Anecdotal scenes--in other words, short scenes that showcase a character--usually, an unusual, even eccentric, character. Both Dean Koontz and the dynamic duo, Douglas Preston and Lincoln Child, excel at this, so I keep reading their series (although Koontz’s canine companions frequently--indeed, almost always--annoy, as does his relentless optimism).

Atmosphere, mood, and tone. Here, King is king, but so is Bentley Little. In the use of description to terrorize and horrify, both are masters of the craft.

A bit of erotica (okay, okay, sex--are you satisfied?), often of the unusual variety. Sex sells, and, yes, sex whets my reader’s appetite. Bentley Little is the go-to guy for this spicy ingredient, although Koontz has done a bit of seasoning with this spice, too, in such novels as Lightning and Demon Seed (and, some say, Hung).

Believable characters. Stephen King, Douglas Preston and Lincoln Child, and Dan Simmons are great at creating characters that stick to readers’ ribs.

Innovation. Bram Stoker demonstrates it, especially in his short story “Dracula’s Guest,” as does H. P. Lovecraft, Edgar Allan Poe, Shirley Jackson, and a host of other, mostly classical, horror novelists and short story writers. For an example, check out my post on Stoker’s story, which is a real stoker, to be sure. Stephen King shows innovation, too, in ‘Salem’s Lot, The Shining, It, and other novels. One might even argue that Dean Koontz’s something-for-everyone, cross-genre writing is innovative; he seems to have been one of the first, if not the first, to pen such tales.

Technique. Check out Frank Peretti’s use of maps and his allusions to the senses in Monster; my post on this very topic is worth a look, if I do say so myself, which, of course, I do.
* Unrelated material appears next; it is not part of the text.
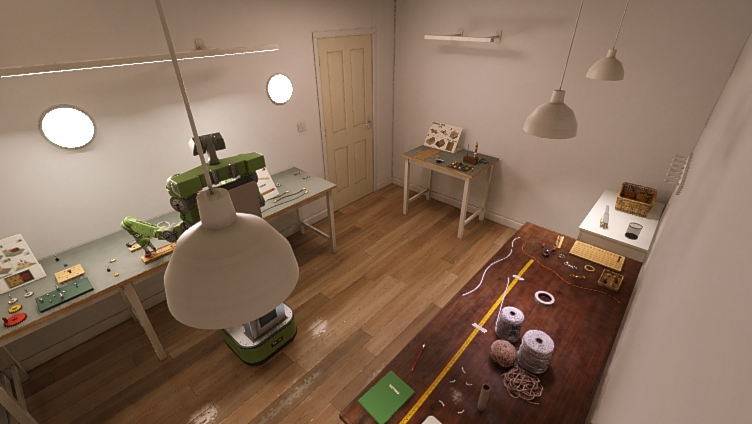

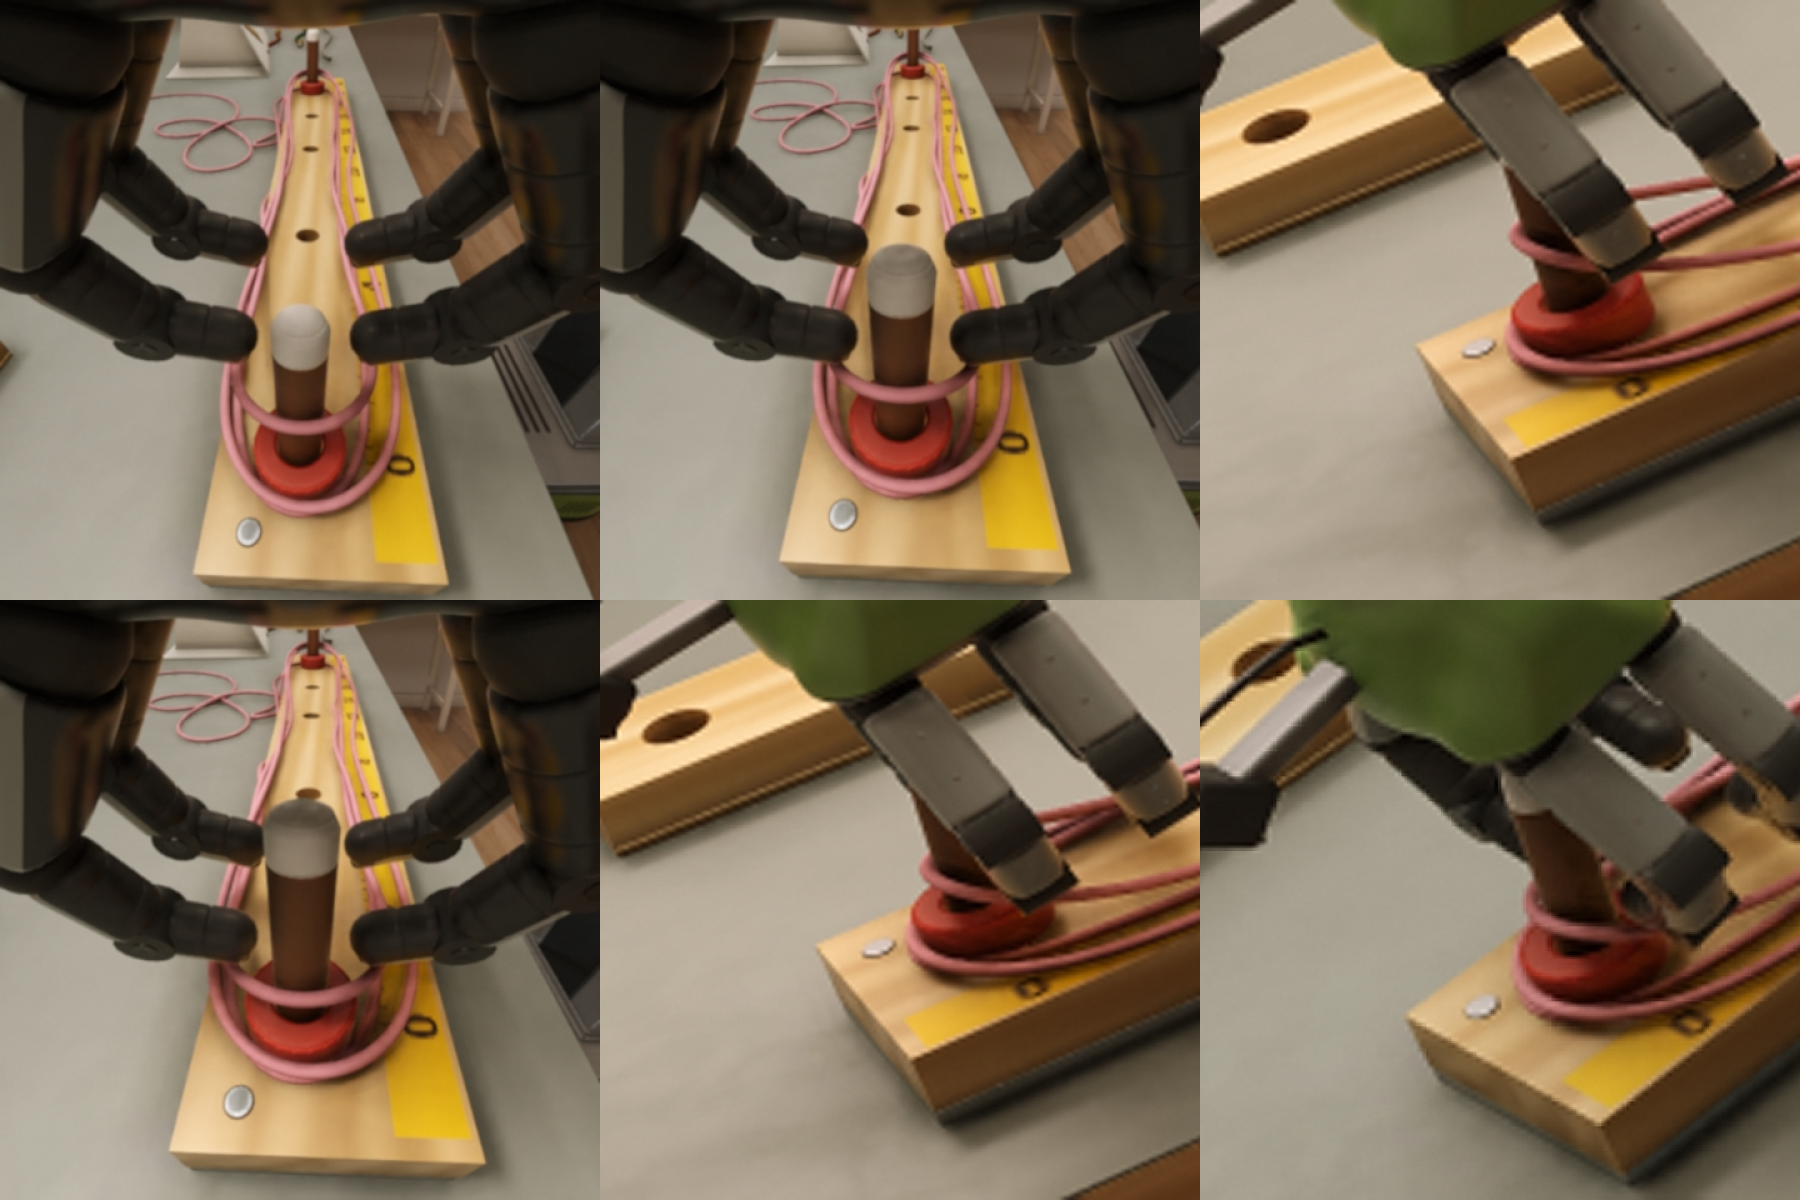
Opening chapters that accomplish a multitude of narrative purposes (not usually all at once, but successively) are attractive, too, and Douglas Preston and Lincoln Child are as good as anyone, and better than many, at this art.
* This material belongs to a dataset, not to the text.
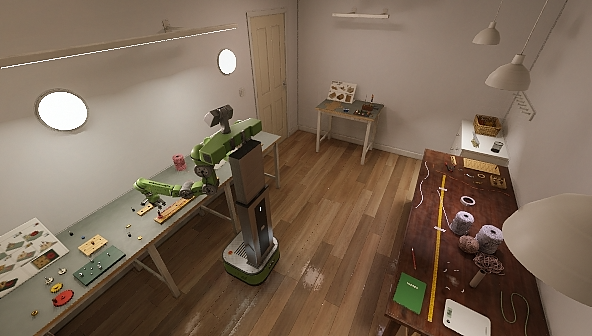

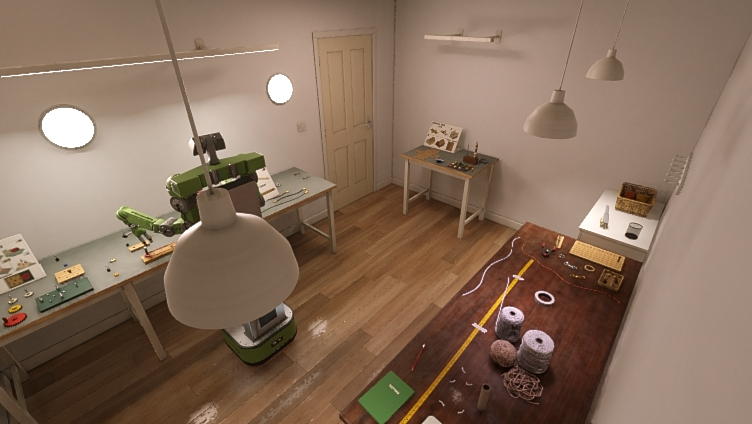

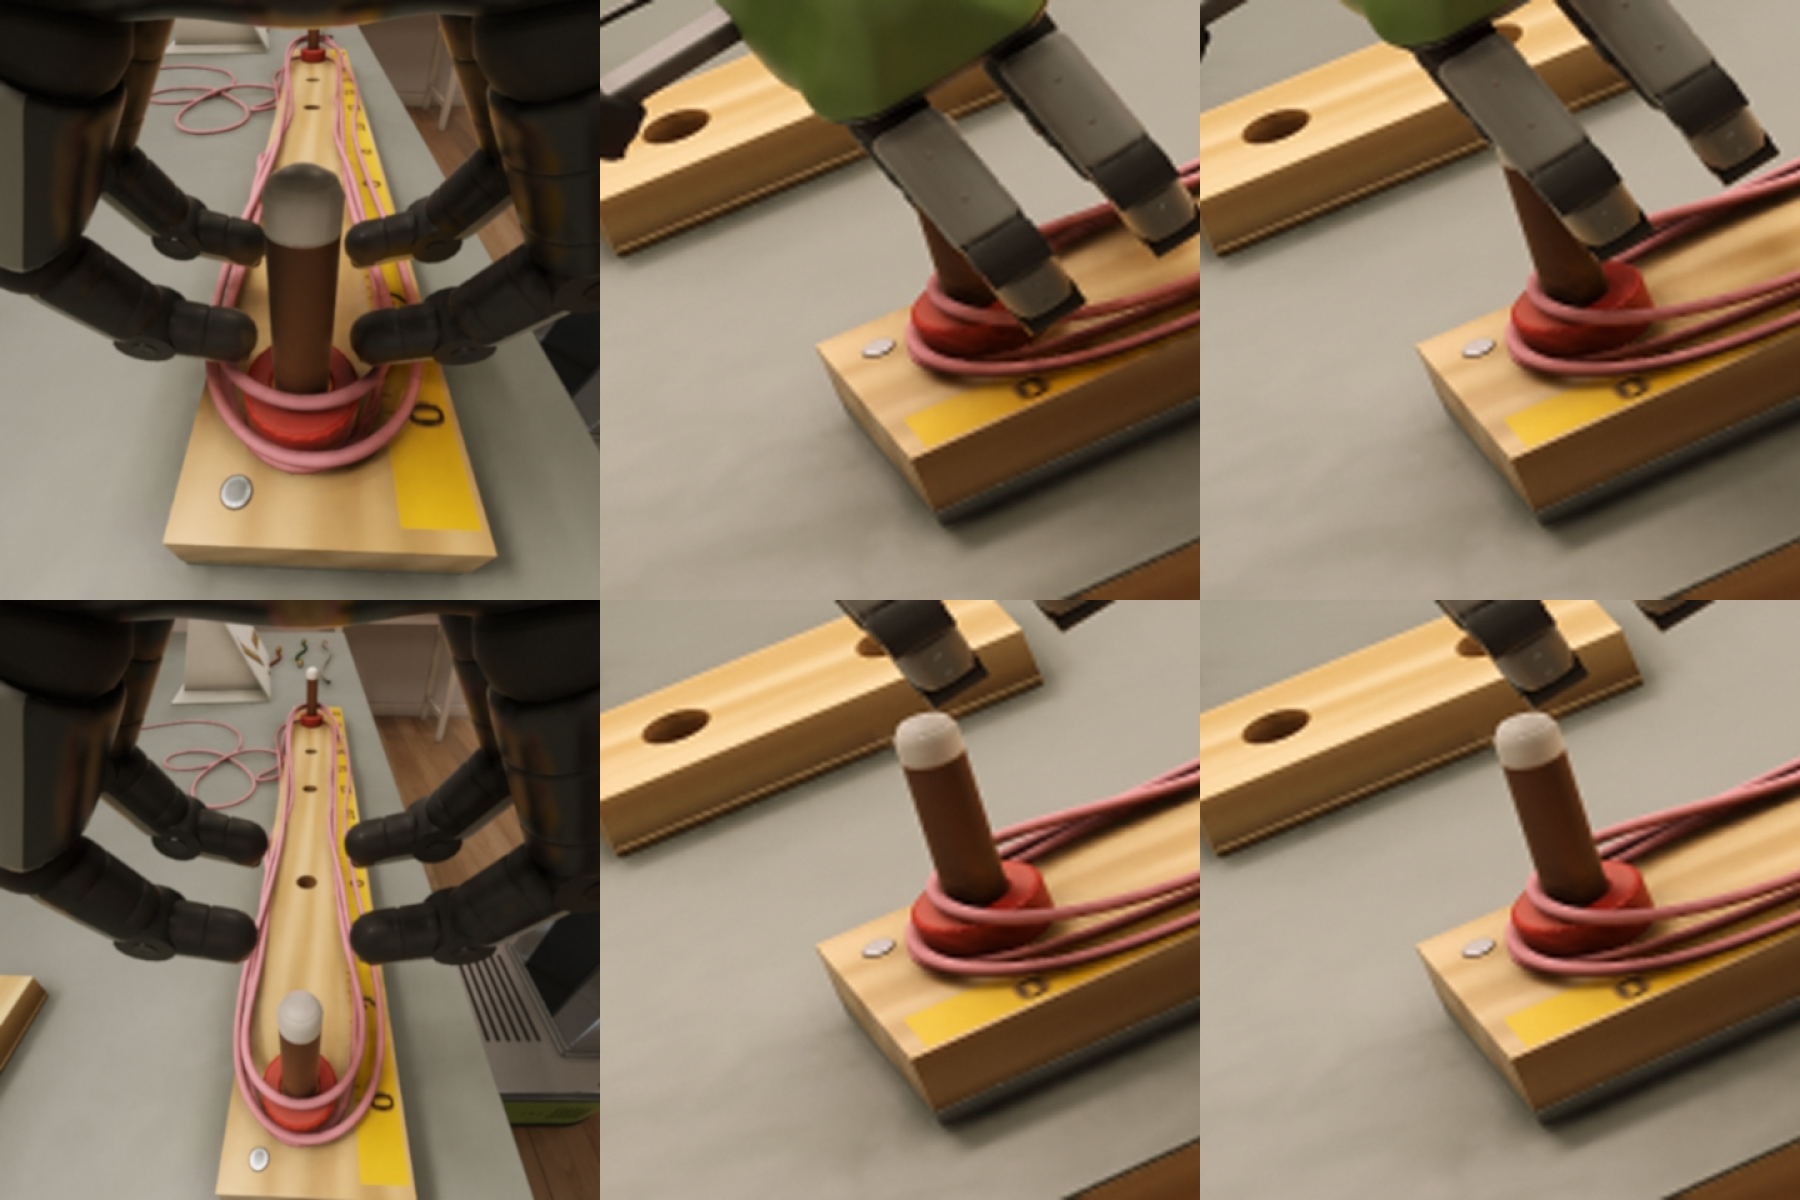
A connective universe--a mythos, if you will, such as both H. P. Lovecraft and Stephen King, and, to a lesser extent, Dean Koontz, Bentley Little, and even Douglas Preston and Lincoln Child have created through the use of recurring settings, characters, themes, and other elements of fiction.

A lack of pretentiousness. Dean Koontz has it, as do Douglas Preston and Lincoln Child, Bentley Little, and (to some extent, although he has become condescending and self-indulgent of late, Stephen King); unfortunately, both Dan Simmons and Robert McCammon have become too self-important in their later works, Simmons almost to the point of becoming unreadable. Come on, people, you’re writing about monsters--you should be humble.

Longevity. Writers who have been around for a while usually get better, Stephen King, Dan Simmons, and Robert McCammon excepted.

Pacing. Neither too fast nor too slow. Dean Koontz is good, maybe the best, here, of contemporary horror writers.